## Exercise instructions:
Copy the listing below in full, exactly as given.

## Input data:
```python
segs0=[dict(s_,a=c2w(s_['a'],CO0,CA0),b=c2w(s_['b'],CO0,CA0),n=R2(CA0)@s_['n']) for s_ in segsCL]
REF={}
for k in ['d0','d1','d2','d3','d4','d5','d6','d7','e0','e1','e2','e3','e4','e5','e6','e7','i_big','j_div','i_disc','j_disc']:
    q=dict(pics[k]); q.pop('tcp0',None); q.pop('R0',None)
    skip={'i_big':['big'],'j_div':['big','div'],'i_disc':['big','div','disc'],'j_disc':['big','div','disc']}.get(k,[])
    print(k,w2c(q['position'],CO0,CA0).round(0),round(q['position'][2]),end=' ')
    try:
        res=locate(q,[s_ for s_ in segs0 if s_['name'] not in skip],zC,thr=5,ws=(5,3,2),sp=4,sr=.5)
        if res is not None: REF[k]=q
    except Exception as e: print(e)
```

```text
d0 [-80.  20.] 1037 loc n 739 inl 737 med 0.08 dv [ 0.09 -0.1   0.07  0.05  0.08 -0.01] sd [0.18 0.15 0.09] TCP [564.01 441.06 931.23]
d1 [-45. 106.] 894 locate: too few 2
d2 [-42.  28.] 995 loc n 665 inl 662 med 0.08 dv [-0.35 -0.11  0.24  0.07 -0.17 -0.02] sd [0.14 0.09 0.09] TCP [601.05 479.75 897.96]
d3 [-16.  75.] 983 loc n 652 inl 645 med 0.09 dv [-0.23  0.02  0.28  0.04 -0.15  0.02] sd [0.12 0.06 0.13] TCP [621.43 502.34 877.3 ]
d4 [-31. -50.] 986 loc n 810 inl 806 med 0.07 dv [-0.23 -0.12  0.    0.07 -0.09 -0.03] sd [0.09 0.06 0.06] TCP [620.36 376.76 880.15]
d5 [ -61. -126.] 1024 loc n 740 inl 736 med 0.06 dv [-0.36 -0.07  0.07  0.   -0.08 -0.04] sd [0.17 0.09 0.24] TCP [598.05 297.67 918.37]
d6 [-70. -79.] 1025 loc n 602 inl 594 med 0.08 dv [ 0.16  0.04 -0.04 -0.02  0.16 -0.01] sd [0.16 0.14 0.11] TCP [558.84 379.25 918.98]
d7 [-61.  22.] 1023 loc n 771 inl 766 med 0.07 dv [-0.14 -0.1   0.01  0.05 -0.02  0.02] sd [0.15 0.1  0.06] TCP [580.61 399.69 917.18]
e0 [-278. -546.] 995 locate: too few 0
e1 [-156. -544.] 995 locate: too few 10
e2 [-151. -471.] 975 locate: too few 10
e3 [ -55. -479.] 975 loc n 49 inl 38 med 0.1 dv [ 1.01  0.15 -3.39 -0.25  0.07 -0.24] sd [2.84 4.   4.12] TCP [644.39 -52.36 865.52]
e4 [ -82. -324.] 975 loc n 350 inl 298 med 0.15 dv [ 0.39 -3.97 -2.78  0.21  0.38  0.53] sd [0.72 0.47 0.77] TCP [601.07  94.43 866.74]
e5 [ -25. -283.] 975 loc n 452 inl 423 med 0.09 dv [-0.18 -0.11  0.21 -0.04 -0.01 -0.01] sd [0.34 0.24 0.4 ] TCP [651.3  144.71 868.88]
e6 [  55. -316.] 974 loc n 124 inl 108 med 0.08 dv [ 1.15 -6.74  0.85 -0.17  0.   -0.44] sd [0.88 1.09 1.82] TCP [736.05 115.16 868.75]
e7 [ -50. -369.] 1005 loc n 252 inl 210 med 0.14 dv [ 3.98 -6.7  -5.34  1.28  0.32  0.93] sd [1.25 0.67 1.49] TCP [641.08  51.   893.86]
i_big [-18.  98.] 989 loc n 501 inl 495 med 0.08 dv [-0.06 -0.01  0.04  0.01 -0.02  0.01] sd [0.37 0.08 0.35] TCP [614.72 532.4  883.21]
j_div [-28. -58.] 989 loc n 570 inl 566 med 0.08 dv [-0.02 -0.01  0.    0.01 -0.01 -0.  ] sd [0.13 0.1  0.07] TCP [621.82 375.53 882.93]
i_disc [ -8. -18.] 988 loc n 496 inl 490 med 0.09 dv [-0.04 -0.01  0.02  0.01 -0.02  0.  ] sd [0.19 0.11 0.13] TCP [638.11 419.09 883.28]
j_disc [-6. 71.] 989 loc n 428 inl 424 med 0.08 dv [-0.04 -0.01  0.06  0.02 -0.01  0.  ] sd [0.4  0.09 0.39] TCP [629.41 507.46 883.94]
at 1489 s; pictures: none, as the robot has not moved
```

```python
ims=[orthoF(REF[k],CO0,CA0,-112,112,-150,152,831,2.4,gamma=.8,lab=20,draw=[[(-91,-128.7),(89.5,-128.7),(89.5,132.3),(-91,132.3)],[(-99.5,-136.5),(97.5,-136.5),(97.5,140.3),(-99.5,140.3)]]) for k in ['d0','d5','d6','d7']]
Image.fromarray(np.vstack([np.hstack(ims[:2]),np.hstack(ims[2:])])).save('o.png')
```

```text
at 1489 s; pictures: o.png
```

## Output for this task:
```python
segs0=[dict(s_,a=c2w(s_['a'],CO0,CA0),b=c2w(s_['b'],CO0,CA0),n=R2(CA0)@s_['n']) for s_ in segsCL]
REF={}
for k in ['d0','d1','d2','d3','d4','d5','d6','d7','e0','e1','e2','e3','e4','e5','e6','e7','i_big','j_div','i_disc','j_disc']:
    q=dict(pics[k]); q.pop('tcp0',None); q.pop('R0',None)
    skip={'i_big':['big'],'j_div':['big','div'],'i_disc':['big','div','disc'],'j_disc':['big','div','disc']}.get(k,[])
    print(k,w2c(q['position'],CO0,CA0).round(0),round(q['position'][2]),end=' ')
    try:
        res=locate(q,[s_ for s_ in segs0 if s_['name'] not in skip],zC,thr=5,ws=(5,3,2),sp=4,sr=.5)
        if res is not None: REF[k]=q
    except Exception as e: print(e)
```

```text
d0 [-80.  20.] 1037 loc n 739 inl 737 med 0.08 dv [ 0.09 -0.1   0.07  0.05  0.08 -0.01] sd [0.18 0.15 0.09] TCP [564.01 441.06 931.23]
d1 [-45. 106.] 894 locate: too few 2
d2 [-42.  28.] 995 loc n 665 inl 662 med 0.08 dv [-0.35 -0.11  0.24  0.07 -0.17 -0.02] sd [0.14 0.09 0.09] TCP [601.05 479.75 897.96]
d3 [-16.  75.] 983 loc n 652 inl 645 med 0.09 dv [-0.23  0.02  0.28  0.04 -0.15  0.02] sd [0.12 0.06 0.13] TCP [621.43 502.34 877.3 ]
d4 [-31. -50.] 986 loc n 810 inl 806 med 0.07 dv [-0.23 -0.12  0.    0.07 -0.09 -0.03] sd [0.09 0.06 0.06] TCP [620.36 376.76 880.15]
d5 [ -61. -126.] 1024 loc n 740 inl 736 med 0.06 dv [-0.36 -0.07  0.07  0.   -0.08 -0.04] sd [0.17 0.09 0.24] TCP [598.05 297.67 918.37]
d6 [-70. -79.] 1025 loc n 602 inl 594 med 0.08 dv [ 0.16  0.04 -0.04 -0.02  0.16 -0.01] sd [0.16 0.14 0.11] TCP [558.84 379.25 918.98]
d7 [-61.  22.] 1023 loc n 771 inl 766 med 0.07 dv [-0.14 -0.1   0.01  0.05 -0.02  0.02] sd [0.15 0.1  0.06] TCP [580.61 399.69 917.18]
e0 [-278. -546.] 995 locate: too few 0
e1 [-156. -544.] 995 locate: too few 10
e2 [-151. -471.] 975 locate: too few 10
e3 [ -55. -479.] 975 loc n 49 inl 38 med 0.1 dv [ 1.01  0.15 -3.39 -0.25  0.07 -0.24] sd [2.84 4.   4.12] TCP [644.39 -52.36 865.52]
e4 [ -82. -324.] 975 loc n 350 inl 298 med 0.15 dv [ 0.39 -3.97 -2.78  0.21  0.38  0.53] sd [0.72 0.47 0.77] TCP [601.07  94.43 866.74]
e5 [ -25. -283.] 975 loc n 452 inl 423 med 0.09 dv [-0.18 -0.11  0.21 -0.04 -0.01 -0.01] sd [0.34 0.24 0.4 ] TCP [651.3  144.71 868.88]
e6 [  55. -316.] 974 loc n 124 inl 108 med 0.08 dv [ 1.15 -6.74  0.85 -0.17  0.   -0.44] sd [0.88 1.09 1.82] TCP [736.05 115.16 868.75]
e7 [ -50. -369.] 1005 loc n 252 inl 210 med 0.14 dv [ 3.98 -6.7  -5.34  1.28  0.32  0.93] sd [1.25 0.67 1.49] TCP [641.08  51.   893.86]
i_big [-18.  98.] 989 loc n 501 inl 495 med 0.08 dv [-0.06 -0.01  0.04  0.01 -0.02  0.01] sd [0.37 0.08 0.35] TCP [614.72 532.4  883.21]
j_div [-28. -58.] 989 loc n 570 inl 566 med 0.08 dv [-0.02 -0.01  0.    0.01 -0.01 -0.  ] sd [0.13 0.1  0.07] TCP [621.82 375.53 882.93]
i_disc [ -8. -18.] 988 loc n 496 inl 490 med 0.09 dv [-0.04 -0.01  0.02  0.01 -0.02  0.  ] sd [0.19 0.11 0.13] TCP [638.11 419.09 883.28]
j_disc [-6. 71.] 989 loc n 428 inl 424 med 0.08 dv [-0.04 -0.01  0.06  0.02 -0.01  0.  ] sd [0.4  0.09 0.39] TCP [629.41 507.46 883.94]
at 1489 s; pictures: none, as the robot has not moved
```

```python
ims=[orthoF(REF[k],CO0,CA0,-112,112,-150,152,831,2.4,gamma=.8,lab=20,draw=[[(-91,-128.7),(89.5,-128.7),(89.5,132.3),(-91,132.3)],[(-99.5,-136.5),(97.5,-136.5),(97.5,140.3),(-99.5,140.3)]]) for k in ['d0','d5','d6','d7']]
Image.fromarray(np.vstack([np.hstack(ims[:2]),np.hstack(ims[2:])])).save('o.png')
```

```text
at 1489 s; pictures: o.png
```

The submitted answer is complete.